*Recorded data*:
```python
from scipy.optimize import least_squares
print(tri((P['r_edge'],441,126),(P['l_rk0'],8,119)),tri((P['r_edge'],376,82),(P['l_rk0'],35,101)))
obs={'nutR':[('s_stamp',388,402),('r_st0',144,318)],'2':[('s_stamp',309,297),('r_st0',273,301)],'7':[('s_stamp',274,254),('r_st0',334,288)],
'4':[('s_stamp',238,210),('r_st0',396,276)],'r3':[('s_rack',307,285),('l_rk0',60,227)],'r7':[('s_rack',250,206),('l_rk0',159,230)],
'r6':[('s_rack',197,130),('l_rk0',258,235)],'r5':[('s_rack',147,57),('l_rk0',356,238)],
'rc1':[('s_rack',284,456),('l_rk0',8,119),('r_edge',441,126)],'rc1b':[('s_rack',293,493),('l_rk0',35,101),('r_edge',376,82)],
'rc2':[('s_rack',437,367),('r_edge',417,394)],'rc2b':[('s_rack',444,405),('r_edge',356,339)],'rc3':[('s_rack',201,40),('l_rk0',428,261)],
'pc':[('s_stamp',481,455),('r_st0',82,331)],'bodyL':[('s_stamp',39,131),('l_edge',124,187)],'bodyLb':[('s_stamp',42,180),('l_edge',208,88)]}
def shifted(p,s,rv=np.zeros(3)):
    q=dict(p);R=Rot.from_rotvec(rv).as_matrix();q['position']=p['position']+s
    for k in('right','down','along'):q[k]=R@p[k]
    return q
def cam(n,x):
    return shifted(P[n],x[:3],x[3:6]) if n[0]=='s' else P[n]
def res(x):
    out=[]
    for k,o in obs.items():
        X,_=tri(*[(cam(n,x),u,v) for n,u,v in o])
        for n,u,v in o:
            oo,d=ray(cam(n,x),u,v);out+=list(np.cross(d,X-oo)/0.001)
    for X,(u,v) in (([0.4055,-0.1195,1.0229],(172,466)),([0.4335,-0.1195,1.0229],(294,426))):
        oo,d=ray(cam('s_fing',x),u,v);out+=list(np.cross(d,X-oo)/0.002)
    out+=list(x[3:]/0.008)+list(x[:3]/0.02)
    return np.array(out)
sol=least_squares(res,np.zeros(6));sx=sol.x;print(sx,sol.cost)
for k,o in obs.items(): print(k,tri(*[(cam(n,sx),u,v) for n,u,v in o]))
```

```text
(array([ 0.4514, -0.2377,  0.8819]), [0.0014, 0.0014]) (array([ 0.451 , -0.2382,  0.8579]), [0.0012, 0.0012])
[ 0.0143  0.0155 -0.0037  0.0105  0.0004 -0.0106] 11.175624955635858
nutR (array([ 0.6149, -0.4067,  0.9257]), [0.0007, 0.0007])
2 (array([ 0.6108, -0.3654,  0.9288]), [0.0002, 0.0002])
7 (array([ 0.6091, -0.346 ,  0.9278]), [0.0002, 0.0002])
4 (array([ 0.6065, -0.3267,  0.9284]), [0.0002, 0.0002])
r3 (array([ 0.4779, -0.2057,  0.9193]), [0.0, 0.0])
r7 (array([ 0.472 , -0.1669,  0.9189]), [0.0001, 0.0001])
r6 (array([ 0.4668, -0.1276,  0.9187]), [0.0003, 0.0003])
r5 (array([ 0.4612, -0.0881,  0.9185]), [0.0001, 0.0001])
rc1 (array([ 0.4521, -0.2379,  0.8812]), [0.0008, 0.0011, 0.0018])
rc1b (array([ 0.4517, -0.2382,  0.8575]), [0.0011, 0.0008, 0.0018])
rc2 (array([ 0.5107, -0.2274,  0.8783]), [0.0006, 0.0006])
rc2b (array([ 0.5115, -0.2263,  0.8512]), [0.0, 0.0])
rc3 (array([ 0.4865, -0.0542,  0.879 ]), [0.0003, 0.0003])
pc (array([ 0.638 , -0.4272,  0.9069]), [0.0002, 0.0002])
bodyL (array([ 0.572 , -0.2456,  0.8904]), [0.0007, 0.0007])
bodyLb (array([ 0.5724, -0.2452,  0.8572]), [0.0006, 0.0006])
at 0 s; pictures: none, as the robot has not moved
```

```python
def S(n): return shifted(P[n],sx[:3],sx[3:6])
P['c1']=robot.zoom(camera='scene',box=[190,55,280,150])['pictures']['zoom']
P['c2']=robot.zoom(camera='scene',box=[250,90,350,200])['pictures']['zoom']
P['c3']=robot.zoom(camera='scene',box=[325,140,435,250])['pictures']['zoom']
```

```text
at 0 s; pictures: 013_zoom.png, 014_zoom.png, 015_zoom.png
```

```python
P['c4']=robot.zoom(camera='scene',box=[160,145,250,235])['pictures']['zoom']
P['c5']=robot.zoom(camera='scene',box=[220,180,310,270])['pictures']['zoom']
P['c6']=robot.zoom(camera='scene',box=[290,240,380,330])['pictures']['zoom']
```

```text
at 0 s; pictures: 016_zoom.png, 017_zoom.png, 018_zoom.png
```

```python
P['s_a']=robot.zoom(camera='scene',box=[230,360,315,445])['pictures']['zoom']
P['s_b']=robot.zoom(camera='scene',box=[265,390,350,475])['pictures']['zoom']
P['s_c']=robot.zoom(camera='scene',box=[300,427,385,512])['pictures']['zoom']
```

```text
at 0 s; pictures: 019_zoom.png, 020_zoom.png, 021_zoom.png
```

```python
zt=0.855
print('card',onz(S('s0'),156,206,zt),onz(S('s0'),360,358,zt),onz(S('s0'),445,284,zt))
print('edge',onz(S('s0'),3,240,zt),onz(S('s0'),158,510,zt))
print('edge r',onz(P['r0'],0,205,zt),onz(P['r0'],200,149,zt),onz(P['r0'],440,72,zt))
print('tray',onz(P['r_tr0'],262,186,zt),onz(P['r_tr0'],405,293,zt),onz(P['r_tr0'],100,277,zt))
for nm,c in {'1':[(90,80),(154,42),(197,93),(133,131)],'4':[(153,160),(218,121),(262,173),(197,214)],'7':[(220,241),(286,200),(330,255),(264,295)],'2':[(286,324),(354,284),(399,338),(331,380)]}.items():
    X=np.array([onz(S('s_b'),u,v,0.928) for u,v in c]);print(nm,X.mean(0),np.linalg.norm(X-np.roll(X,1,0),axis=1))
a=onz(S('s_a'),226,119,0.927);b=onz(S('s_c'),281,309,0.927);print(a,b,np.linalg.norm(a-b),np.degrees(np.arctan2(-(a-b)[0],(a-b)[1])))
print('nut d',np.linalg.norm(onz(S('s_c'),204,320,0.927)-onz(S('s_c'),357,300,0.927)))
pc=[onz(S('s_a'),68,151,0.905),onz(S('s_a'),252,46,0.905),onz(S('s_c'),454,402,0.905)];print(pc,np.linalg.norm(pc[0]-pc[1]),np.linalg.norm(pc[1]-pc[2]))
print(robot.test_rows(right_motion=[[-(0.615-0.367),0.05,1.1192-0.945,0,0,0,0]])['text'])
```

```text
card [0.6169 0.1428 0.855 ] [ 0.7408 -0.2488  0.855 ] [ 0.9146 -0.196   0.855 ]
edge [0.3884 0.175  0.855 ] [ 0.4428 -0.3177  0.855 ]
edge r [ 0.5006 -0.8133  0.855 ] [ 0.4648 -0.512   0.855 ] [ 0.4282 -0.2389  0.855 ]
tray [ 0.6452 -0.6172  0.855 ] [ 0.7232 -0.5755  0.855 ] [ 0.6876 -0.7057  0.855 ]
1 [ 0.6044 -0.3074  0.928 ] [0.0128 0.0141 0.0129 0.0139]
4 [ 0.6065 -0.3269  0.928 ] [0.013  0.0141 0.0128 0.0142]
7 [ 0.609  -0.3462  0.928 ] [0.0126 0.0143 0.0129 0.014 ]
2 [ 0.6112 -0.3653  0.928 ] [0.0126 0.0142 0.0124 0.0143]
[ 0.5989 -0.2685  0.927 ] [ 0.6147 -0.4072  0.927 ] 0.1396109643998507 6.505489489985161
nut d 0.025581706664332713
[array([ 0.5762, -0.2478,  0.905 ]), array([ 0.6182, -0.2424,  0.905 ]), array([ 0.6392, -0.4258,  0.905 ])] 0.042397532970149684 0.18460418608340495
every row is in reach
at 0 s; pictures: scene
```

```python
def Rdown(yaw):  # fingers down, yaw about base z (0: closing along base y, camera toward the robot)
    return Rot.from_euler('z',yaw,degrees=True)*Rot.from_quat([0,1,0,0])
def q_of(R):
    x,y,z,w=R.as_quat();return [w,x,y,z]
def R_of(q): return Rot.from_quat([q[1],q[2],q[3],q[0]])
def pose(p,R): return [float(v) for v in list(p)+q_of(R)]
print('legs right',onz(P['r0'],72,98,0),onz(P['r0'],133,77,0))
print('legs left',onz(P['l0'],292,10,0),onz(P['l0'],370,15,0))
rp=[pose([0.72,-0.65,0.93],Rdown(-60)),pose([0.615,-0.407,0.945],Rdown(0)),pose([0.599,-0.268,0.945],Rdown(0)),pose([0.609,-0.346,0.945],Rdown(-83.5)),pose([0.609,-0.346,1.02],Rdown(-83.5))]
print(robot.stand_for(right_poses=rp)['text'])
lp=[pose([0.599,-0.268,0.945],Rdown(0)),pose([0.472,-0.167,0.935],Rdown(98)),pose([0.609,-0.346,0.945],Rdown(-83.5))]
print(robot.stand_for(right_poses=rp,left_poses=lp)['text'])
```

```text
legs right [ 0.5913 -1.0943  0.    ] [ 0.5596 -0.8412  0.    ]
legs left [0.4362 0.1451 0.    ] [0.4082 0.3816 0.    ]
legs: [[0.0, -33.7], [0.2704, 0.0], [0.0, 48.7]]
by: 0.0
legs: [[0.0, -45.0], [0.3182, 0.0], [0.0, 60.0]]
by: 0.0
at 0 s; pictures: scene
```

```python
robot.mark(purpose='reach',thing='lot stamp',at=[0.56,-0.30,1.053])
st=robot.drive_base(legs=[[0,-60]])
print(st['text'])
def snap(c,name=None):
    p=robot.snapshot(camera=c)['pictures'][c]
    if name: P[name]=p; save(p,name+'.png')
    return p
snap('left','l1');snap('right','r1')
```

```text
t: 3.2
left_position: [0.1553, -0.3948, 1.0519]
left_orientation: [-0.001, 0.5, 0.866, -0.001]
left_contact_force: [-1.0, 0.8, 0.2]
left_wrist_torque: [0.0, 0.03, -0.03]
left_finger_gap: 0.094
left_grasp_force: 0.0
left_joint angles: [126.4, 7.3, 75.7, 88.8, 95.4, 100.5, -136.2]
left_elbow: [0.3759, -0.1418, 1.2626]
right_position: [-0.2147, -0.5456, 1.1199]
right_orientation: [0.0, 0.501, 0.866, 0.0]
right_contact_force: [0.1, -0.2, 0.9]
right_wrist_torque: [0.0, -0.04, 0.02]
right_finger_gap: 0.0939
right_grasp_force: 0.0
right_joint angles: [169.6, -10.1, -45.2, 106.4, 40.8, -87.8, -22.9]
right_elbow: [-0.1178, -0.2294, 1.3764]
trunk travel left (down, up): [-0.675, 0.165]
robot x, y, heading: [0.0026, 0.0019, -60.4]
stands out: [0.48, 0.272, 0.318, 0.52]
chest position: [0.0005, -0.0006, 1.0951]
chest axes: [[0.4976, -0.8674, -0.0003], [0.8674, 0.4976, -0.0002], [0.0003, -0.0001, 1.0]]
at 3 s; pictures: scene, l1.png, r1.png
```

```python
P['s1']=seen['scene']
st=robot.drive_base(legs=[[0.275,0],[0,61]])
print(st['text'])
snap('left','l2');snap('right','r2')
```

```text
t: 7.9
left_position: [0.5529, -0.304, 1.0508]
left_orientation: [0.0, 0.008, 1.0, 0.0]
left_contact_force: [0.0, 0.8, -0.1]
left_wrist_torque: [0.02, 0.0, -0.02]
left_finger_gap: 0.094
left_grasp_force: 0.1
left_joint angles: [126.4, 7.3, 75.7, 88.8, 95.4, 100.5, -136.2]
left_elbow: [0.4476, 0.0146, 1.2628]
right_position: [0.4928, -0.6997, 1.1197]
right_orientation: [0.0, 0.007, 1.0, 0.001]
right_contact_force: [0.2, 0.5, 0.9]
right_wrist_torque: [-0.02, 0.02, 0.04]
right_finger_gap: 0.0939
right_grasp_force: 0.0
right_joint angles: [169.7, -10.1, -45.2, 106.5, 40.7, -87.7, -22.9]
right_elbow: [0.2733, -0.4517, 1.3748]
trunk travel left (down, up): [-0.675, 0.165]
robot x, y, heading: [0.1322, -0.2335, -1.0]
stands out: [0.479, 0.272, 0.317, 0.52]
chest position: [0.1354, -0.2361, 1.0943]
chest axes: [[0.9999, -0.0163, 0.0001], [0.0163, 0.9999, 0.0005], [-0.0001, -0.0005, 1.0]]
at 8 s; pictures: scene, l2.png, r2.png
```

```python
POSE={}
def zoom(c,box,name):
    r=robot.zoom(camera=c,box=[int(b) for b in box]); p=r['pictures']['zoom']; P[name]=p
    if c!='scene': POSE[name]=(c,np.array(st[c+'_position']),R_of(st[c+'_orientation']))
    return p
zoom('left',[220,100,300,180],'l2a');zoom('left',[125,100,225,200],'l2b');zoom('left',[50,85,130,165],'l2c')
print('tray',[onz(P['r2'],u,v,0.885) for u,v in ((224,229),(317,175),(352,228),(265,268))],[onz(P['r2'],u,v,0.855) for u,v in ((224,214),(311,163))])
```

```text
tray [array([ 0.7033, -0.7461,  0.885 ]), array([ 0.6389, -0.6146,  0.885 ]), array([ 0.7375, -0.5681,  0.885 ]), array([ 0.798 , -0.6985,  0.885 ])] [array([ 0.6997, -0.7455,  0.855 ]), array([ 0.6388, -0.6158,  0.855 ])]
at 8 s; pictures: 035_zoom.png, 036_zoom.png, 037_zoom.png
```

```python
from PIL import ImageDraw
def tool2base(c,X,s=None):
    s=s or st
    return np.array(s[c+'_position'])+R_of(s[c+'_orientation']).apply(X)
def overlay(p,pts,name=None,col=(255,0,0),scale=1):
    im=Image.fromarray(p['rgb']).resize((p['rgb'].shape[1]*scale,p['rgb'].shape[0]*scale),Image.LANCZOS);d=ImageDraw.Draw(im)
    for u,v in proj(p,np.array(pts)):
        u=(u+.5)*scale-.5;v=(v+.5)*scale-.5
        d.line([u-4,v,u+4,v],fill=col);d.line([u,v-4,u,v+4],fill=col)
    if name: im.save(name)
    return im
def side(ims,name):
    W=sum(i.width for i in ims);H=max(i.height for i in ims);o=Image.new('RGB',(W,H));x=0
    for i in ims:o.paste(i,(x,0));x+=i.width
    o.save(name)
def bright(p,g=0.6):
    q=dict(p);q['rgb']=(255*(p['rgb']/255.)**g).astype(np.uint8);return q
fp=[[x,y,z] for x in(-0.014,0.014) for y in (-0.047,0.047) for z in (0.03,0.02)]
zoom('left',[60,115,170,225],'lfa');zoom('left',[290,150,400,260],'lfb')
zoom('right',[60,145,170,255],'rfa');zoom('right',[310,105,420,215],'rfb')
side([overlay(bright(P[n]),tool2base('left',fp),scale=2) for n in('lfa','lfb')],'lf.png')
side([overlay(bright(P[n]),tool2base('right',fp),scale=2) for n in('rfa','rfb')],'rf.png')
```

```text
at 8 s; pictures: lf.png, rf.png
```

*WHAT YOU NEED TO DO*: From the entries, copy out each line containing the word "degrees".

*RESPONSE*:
a=onz(S('s_a'),226,119,0.927);b=onz(S('s_c'),281,309,0.927);print(a,b,np.linalg.norm(a-b),np.degrees(np.arctan2(-(a-b)[0],(a-b)[1])))
    return Rot.from_euler('z',yaw,degrees=True)*Rot.from_quat([0,1,0,0])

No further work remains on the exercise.